Montagne et bête au vent

Jeudi était un concert en demi-teinte. Ce n’est certes pas l’adjectif que l’on attendrait pour du Beethoven, mais outre que la Consécration de la maison a domestiqué toute velléité d’apothéose par ses dix petites minutes d’ouverture et que la quatrième symphonie n’était pas du genre bourrine, celle-ci était précédée par le concerto pour violon « à la mémoire d’un ange » : on n’en fera pas une montagne, juste un Berg.
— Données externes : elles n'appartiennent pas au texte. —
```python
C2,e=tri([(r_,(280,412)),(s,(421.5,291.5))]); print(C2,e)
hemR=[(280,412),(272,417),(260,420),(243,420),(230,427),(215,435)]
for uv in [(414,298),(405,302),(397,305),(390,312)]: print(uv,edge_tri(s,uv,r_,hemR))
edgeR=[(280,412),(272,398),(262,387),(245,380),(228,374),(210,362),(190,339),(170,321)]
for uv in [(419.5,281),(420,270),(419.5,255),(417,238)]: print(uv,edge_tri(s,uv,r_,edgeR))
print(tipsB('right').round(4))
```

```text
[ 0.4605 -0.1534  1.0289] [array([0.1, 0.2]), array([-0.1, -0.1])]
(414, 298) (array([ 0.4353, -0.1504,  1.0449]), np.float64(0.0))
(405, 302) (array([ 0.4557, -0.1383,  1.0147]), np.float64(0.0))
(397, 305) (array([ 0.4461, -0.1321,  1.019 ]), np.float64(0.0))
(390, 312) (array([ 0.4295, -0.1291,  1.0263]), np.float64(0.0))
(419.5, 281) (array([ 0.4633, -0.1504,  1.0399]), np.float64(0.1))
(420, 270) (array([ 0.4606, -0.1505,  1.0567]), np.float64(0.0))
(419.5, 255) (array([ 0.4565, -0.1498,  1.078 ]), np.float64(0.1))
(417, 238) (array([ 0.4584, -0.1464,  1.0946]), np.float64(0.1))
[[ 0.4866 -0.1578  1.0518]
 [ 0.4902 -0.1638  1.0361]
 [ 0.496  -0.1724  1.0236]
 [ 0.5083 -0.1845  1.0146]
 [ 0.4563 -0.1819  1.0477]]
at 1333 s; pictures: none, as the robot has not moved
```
Tout comme pour Wozzeck, je suis bien incapable de savoir si j’ai aimé ou pas et ne puis aller au-delà du « malaise harmonique qui lui confère une poétique singulière ». Imaginez le doux brouhaha des instruments qui s’accordent dans la fosse avant un opéra : c’est comme cela tout du long et, si j’adore entendre cette effervescence un brin nerveuse avant que ne débute la soirée, cela me laisse assez perplexe lorsqu’elle en tient lieu. Par contrecoup, toute symphonie qu’elle soit, la quatrième de Beethoven, claire et haute (comme on parle à haute et intelligible voix)1, me plaît bien. Sans compter que j’ai un faible pour ce qui, n’étant ni tragique ni héroïque, est souvent délaissé – on n’a rien à dire du bonheur qui n’est pas allègre ou hystérique, et c’est tant mieux. Le voyeurisme des journaux télévisés est restreint aux malheurs ; les critiques ont disparus depuis que Kundera écrit en français, en bref, s’amuse ; le seul moment où la punition du « degré zéro des symboles », comme dit Sollers à propos de Fragonard, est déplorable, c’est lorsque le « pas d’interprétation » ne s’applique plus aux théoriciens mais aux artistes – pourquoi ne jouerait-on cette symphonie « que rarement » (par rapport aux autres, j’imagine, plus que par rapport à du Fauré ou du Arvo Pärt ) ?

1C’est amusant comme, à propos de Beethoven, on ne peut manquer de trouver le vocabulaire du massif : même quand le sourd n’est pas lourd, on souligne une certaine « carrure beethovénienne ».